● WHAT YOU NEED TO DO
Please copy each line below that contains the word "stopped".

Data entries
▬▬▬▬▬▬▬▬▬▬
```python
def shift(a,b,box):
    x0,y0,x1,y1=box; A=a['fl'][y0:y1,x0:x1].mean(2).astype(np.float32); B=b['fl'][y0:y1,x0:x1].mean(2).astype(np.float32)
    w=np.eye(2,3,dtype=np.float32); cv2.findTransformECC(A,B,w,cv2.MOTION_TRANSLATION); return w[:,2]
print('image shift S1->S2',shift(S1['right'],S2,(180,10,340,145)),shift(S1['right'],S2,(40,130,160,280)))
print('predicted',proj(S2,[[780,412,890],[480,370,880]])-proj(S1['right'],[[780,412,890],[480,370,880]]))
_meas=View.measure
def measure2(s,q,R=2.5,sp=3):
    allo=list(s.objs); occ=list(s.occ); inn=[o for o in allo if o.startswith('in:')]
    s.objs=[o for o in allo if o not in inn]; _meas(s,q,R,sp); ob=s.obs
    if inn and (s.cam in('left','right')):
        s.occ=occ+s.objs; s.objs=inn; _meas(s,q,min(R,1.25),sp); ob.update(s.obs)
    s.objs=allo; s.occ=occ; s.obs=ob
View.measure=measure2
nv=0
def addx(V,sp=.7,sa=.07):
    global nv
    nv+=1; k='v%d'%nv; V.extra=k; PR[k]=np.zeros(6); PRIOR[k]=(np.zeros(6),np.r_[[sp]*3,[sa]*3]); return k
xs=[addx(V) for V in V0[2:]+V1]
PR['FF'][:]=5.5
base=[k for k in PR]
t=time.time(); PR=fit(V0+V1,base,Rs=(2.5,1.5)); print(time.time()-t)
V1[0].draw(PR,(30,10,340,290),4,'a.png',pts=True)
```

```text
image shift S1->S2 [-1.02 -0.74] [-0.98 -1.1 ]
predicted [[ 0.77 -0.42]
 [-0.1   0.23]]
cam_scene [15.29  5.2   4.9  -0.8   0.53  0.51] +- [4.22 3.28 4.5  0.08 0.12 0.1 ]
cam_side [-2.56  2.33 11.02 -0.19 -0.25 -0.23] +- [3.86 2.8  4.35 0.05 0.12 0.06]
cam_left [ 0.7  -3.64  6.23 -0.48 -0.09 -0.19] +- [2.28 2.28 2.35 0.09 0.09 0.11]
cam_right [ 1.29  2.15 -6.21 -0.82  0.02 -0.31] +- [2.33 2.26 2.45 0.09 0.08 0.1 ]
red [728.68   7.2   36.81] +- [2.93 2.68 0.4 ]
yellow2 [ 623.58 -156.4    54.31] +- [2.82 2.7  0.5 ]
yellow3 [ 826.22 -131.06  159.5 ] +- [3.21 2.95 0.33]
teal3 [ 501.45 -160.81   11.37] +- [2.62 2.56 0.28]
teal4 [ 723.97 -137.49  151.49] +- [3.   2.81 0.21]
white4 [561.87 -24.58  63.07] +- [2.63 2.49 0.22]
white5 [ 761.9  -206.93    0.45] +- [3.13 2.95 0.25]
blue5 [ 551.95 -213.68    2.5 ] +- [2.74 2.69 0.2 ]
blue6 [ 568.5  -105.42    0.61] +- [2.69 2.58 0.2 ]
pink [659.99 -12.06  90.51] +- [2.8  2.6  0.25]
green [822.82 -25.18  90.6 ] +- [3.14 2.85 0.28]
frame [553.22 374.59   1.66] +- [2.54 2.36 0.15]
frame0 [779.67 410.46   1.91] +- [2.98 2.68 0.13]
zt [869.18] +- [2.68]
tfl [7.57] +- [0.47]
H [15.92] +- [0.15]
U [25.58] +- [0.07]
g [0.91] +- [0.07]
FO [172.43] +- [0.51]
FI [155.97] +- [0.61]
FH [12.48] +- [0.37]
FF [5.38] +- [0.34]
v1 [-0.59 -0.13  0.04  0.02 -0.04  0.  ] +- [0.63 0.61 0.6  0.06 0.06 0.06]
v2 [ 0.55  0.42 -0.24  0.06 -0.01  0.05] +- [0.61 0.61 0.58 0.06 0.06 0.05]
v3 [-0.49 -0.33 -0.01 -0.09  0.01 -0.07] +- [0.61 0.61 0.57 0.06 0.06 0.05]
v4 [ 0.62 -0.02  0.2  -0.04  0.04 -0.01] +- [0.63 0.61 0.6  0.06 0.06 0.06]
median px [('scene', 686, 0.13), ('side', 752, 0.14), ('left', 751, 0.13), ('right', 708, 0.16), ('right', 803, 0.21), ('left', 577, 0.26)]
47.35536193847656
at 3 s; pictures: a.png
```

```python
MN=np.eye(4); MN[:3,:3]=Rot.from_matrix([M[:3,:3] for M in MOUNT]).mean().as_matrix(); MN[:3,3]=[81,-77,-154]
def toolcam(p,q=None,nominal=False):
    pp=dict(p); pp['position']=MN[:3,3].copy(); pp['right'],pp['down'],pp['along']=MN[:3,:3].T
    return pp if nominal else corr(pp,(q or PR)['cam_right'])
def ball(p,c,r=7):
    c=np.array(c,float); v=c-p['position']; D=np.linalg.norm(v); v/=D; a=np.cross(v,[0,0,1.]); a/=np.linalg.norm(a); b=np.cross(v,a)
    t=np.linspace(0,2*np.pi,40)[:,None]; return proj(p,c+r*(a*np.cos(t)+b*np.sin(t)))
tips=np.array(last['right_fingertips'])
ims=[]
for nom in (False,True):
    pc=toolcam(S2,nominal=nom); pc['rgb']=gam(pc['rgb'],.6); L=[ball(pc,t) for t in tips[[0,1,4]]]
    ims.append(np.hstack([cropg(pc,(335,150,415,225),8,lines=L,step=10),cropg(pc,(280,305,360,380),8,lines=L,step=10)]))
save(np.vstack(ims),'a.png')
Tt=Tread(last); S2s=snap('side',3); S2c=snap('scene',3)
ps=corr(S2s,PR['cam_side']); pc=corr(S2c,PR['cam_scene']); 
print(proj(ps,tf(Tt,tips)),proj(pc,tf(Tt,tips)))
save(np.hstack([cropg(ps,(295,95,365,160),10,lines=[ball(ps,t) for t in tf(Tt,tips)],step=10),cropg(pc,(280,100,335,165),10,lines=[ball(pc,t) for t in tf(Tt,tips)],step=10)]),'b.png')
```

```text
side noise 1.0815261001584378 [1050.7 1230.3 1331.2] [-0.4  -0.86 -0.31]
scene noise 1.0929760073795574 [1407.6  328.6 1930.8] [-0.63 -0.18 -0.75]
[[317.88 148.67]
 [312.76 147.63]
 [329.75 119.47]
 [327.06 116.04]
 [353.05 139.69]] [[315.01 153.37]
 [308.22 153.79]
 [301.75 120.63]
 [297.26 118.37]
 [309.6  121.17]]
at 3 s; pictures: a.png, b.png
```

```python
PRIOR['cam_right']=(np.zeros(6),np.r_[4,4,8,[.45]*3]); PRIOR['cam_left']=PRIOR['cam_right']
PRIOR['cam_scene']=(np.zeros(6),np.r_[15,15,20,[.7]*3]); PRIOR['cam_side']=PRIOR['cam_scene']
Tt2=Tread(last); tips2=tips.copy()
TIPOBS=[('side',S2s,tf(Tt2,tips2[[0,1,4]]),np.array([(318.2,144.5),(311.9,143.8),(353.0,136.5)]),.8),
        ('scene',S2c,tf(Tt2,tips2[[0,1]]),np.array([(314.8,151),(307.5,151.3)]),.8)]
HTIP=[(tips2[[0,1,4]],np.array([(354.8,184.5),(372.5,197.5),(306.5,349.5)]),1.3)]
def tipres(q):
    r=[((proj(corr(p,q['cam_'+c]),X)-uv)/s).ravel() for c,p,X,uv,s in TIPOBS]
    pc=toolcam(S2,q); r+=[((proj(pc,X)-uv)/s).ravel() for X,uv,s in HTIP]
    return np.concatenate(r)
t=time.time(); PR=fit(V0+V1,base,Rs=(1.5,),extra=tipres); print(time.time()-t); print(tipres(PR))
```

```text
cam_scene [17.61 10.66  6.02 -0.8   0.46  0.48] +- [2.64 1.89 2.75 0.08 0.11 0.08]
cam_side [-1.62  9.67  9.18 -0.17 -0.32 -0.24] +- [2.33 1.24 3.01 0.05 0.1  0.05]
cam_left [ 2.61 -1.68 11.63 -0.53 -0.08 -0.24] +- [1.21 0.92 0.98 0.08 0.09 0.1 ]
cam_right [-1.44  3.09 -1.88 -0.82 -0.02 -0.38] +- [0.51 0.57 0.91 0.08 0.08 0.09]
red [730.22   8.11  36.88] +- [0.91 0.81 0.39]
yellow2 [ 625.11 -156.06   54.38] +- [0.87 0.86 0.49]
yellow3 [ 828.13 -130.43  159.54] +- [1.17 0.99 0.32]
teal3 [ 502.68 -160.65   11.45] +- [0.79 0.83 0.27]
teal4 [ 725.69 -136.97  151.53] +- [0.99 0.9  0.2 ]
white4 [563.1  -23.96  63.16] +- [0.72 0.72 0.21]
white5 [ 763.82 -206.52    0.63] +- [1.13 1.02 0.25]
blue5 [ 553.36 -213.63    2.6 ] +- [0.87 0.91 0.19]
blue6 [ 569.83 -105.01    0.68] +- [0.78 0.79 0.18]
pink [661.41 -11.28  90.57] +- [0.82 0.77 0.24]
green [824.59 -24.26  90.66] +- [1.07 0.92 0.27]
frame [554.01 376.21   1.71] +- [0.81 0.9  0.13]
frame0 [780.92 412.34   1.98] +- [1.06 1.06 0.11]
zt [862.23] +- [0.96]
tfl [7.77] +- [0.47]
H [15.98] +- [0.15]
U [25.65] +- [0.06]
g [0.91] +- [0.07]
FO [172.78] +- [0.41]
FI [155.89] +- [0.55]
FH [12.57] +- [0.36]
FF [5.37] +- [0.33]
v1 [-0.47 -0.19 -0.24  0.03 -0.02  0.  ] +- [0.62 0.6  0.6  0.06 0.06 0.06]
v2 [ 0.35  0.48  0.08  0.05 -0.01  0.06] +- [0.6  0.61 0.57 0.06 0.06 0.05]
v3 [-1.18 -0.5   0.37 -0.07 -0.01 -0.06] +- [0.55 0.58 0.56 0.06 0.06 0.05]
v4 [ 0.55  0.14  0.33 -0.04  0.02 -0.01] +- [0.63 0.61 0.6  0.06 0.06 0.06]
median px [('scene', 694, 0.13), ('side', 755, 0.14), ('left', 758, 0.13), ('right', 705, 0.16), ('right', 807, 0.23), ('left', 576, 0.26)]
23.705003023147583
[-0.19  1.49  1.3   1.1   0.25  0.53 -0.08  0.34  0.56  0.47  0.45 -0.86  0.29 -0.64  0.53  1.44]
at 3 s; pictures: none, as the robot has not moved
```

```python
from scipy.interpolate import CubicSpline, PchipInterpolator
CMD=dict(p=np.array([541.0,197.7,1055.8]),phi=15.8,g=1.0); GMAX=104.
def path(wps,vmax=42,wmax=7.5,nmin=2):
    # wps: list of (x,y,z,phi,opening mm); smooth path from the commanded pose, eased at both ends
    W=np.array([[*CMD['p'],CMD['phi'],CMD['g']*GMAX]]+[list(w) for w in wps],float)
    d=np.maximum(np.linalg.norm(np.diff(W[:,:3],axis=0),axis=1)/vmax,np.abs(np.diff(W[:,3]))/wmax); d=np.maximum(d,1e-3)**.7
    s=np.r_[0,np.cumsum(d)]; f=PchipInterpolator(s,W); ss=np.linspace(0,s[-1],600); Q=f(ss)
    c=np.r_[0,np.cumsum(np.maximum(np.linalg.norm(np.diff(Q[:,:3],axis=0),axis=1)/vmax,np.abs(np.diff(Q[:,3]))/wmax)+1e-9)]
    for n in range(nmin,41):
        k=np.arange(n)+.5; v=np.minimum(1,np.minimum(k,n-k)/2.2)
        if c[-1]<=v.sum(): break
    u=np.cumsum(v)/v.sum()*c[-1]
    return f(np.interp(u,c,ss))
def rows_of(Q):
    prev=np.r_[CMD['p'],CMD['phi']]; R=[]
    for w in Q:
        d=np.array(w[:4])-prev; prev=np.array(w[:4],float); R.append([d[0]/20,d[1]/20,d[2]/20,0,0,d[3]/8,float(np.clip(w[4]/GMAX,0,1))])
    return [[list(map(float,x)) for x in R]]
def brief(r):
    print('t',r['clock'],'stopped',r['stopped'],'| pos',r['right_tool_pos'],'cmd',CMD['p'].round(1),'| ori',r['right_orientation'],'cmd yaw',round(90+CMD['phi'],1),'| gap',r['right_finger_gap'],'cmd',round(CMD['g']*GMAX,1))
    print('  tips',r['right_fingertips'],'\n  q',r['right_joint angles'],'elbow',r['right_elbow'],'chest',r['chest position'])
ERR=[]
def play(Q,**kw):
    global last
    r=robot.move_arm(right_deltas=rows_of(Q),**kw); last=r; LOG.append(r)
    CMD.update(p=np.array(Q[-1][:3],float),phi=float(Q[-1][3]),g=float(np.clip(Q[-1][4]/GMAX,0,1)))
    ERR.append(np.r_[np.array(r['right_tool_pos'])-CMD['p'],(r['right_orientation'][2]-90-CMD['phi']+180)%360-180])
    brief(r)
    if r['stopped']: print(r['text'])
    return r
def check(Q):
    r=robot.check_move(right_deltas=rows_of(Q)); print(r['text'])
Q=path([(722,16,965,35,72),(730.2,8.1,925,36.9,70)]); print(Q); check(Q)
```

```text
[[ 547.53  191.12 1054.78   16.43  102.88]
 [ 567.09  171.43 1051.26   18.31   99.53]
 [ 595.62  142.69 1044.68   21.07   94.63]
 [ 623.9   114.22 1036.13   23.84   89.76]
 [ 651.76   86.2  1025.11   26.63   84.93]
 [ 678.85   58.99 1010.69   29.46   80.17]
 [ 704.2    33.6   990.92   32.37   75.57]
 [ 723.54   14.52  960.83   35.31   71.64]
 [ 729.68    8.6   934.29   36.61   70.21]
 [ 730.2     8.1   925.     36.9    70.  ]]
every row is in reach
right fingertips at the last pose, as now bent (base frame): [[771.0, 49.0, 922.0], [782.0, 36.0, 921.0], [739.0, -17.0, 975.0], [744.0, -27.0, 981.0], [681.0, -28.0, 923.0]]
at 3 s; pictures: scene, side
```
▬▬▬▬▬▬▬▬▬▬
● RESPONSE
    print('t',r['clock'],'stopped',r['stopped'],'| pos',r['right_tool_pos'],'cmd',CMD['p'].round(1),'| ori',r['right_orientation'],'cmd yaw',round(90+CMD['phi'],1),'| gap',r['right_finger_gap'],'cmd',round(CMD['g']*GMAX,1))
    if r['stopped']: print(r['text'])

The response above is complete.